The researchers used quotienting to determine the possible outcomes and build parameters to identify possible controllers. In simple terms, a quotient is the known number of possibilities: Divide 10 by three. The quotient is three, with fractional possibilities. In Kumar's system, each event is referred to as a "plant" and the entire system is understood as a 'warehouse.' The quotient is the plant divided by a specification determined by the warehouse, resulting in multiple possible answers, depending on what the system looks like in the moment.

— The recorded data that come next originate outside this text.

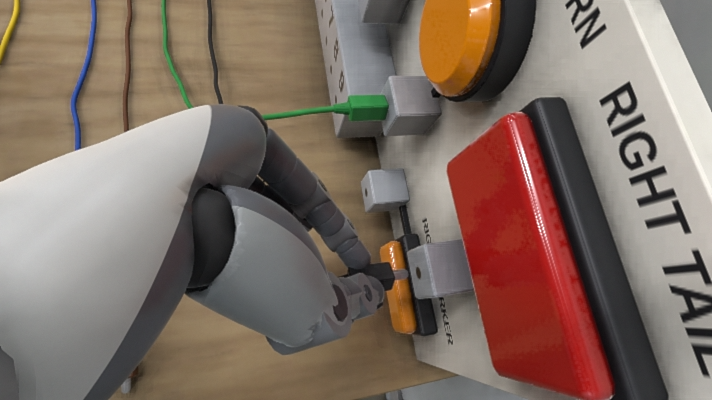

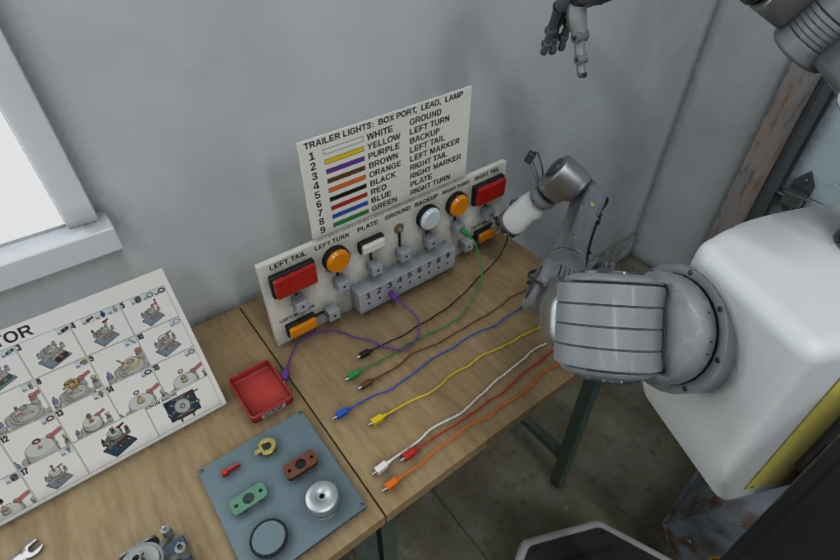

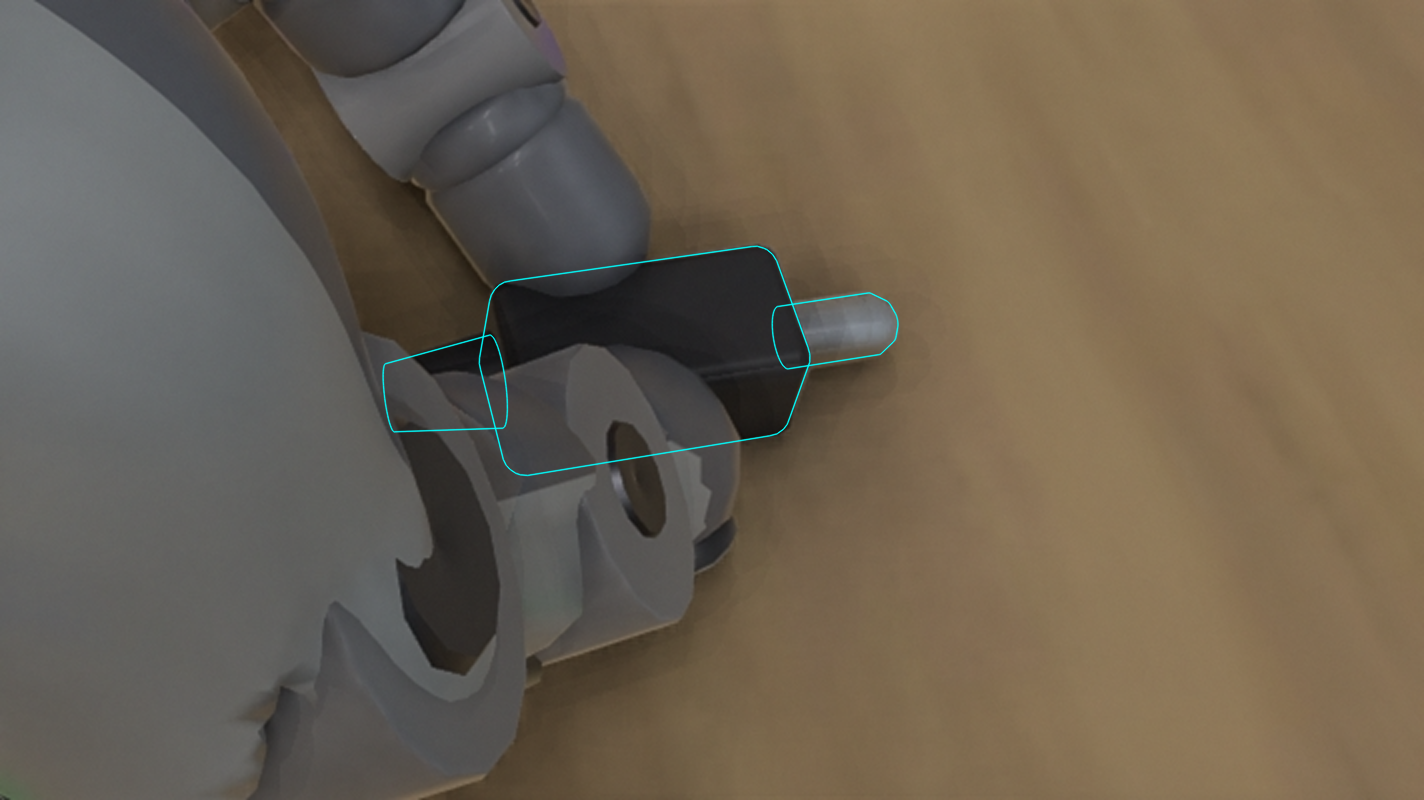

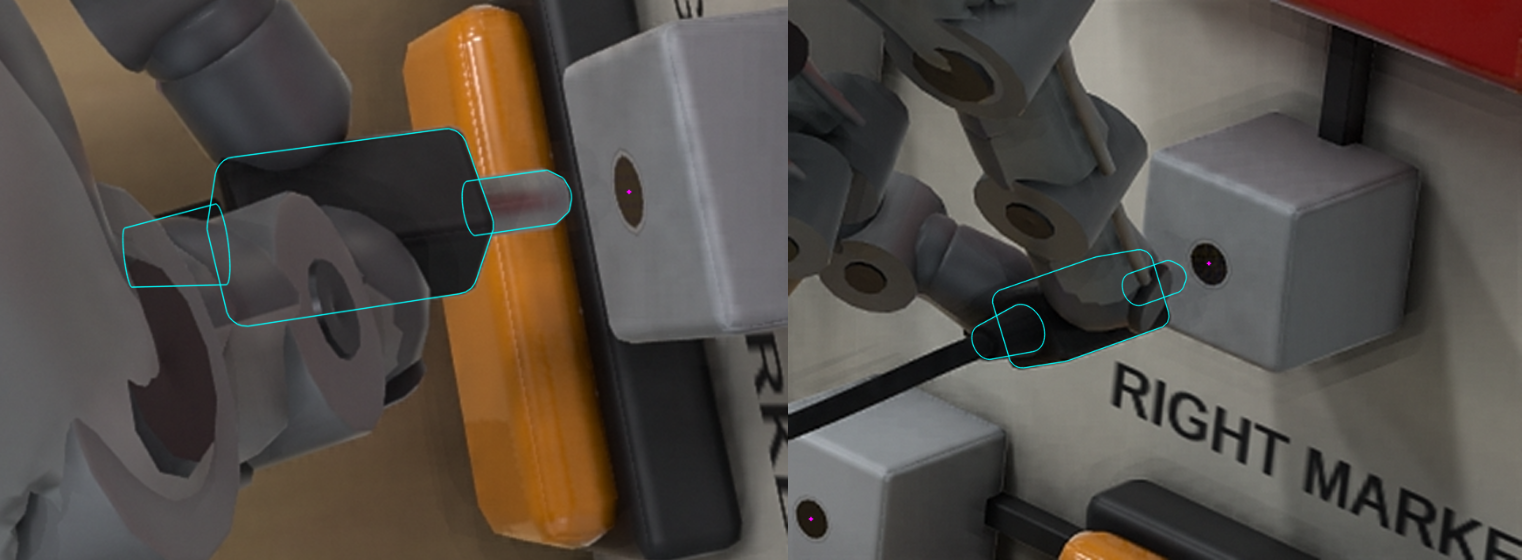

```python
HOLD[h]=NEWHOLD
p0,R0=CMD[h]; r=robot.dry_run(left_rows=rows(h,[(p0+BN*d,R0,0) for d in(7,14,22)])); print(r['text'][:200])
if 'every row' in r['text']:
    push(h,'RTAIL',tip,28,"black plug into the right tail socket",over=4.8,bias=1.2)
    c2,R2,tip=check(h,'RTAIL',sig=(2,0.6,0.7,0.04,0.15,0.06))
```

"Given a plant and the specification of the controlled plant, the quotienting operation generates a new specification describing the obligation on the supervisor such that the plant, when controlled by a supervisor, satisfies the specification," Kumar said.
Say the plant is the input of three, and the controller is purple. The calculus involved in describing the operation produces a new parameter of purple. The controller, or supervisor, is obligated to take the input of three and output purple. If the supervisor does not exist, the quotienting process still results in a supervisory control operation.
"The central tenant of our technique is to develop a quotienting-based technique to decide the existence of supervisor and generate the same if one exists," Kumar said.
The researchers conducted simulations to verify their approach and next plan to investigate their method in systems where only some of the actions are observable.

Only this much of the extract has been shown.